= Metal–air electrochemical cell =

Electrochemical cell using a metallic anode and oxygen cathode
Metal–air electrochemical cells (or metal–air batteries) are electrochemical cells that use an anode made from pure metal and an external cathode of ambient air, typically with an aqueous or aprotic electrolyte. They function by the electrochemical oxidation of the metal at the anode and the reduction of oxygen from the air at the cathode. Because the cathode active material (oxygen) is not stored within the battery but is instead absorbed from the environment, metal–air batteries have a much higher theoretical specific energy than traditional lithium-ion batteries and can effectively approach the energy density of gasoline.

The technology has seen commercial success in specific applications, most notably zinc–air batteries, which are widely used in hearing aids and railway signaling due to their high energy density and safety.
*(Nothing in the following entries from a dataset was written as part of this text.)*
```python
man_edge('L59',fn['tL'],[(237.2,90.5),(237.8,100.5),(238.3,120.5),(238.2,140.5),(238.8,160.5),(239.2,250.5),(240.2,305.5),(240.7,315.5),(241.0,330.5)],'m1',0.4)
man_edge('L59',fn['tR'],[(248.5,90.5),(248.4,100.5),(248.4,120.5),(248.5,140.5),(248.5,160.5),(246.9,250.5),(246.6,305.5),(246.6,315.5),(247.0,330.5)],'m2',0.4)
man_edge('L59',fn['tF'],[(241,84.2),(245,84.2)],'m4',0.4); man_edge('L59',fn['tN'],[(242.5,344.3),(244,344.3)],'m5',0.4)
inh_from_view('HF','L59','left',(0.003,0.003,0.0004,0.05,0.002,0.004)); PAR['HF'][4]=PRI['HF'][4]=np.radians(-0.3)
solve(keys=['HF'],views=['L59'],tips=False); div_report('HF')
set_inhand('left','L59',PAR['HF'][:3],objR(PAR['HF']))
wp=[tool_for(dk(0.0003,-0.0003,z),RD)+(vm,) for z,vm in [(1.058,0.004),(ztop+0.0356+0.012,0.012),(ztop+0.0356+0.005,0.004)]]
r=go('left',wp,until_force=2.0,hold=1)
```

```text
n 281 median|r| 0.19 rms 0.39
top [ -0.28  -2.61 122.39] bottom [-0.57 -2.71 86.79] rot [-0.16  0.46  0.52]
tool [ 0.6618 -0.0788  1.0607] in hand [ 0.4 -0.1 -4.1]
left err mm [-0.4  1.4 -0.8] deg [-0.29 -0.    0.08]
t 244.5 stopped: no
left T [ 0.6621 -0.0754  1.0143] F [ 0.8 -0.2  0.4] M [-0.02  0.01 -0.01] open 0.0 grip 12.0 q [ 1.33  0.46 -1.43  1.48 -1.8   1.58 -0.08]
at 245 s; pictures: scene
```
Other chemistries, such as lithium–air, aluminium–air, and iron–air, are the subject of intense research for grid-scale storage and electric vehicle applications.

Despite their high potential, the development of rechargeable (secondary) metal–air cells has been hindered by significant technical challenges.

These include the sluggish kinetics of the oxygen reduction reaction (ORR) during discharge and the oxygen evolution reaction (OER) during charge, which necessitate efficient electrocatalysts. Additionally, metal anodes suffer from corrosion, passivation, and dendritic growth during cycling, while the open cell architecture exposes the electrolyte to evaporation and contamination from atmospheric carbon dioxide.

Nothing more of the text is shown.